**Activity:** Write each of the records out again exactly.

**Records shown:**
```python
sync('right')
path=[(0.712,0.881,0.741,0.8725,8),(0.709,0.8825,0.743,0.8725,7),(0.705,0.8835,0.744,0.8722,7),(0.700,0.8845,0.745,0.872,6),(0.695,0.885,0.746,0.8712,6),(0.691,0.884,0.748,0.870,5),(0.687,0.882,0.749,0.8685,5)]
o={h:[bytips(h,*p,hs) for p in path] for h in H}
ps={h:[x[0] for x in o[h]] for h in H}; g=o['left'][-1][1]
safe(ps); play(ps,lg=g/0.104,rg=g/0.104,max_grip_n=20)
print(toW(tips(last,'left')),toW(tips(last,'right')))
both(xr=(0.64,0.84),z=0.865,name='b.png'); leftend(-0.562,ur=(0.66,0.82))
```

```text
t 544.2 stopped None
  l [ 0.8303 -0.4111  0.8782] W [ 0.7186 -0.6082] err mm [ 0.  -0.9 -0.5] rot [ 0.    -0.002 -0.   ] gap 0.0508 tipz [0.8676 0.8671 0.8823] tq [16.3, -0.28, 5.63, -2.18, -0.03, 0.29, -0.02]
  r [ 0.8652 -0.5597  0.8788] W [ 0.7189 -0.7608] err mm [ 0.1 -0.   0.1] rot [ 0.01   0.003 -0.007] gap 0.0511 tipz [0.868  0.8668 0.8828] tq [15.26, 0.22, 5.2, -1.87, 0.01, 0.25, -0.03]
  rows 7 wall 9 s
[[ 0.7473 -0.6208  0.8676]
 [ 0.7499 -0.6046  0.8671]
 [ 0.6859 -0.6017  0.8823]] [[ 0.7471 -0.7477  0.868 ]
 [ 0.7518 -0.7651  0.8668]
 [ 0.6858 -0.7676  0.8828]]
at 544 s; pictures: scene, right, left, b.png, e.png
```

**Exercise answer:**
```python
sync('right')
path=[(0.712,0.881,0.741,0.8725,8),(0.709,0.8825,0.743,0.8725,7),(0.705,0.8835,0.744,0.8722,7),(0.700,0.8845,0.745,0.872,6),(0.695,0.885,0.746,0.8712,6),(0.691,0.884,0.748,0.870,5),(0.687,0.882,0.749,0.8685,5)]
o={h:[bytips(h,*p,hs) for p in path] for h in H}
ps={h:[x[0] for x in o[h]] for h in H}; g=o['left'][-1][1]
safe(ps); play(ps,lg=g/0.104,rg=g/0.104,max_grip_n=20)
print(toW(tips(last,'left')),toW(tips(last,'right')))
both(xr=(0.64,0.84),z=0.865,name='b.png'); leftend(-0.562,ur=(0.66,0.82))
```

```text
t 544.2 stopped None
  l [ 0.8303 -0.4111  0.8782] W [ 0.7186 -0.6082] err mm [ 0.  -0.9 -0.5] rot [ 0.    -0.002 -0.   ] gap 0.0508 tipz [0.8676 0.8671 0.8823] tq [16.3, -0.28, 5.63, -2.18, -0.03, 0.29, -0.02]
  r [ 0.8652 -0.5597  0.8788] W [ 0.7189 -0.7608] err mm [ 0.1 -0.   0.1] rot [ 0.01   0.003 -0.007] gap 0.0511 tipz [0.868  0.8668 0.8828] tq [15.26, 0.22, 5.2, -1.87, 0.01, 0.25, -0.03]
  rows 7 wall 9 s
[[ 0.7473 -0.6208  0.8676]
 [ 0.7499 -0.6046  0.8671]
 [ 0.6859 -0.6017  0.8823]] [[ 0.7471 -0.7477  0.868 ]
 [ 0.7518 -0.7651  0.8668]
 [ 0.6858 -0.7676  0.8828]]
at 544 s; pictures: scene, right, left, b.png, e.png
```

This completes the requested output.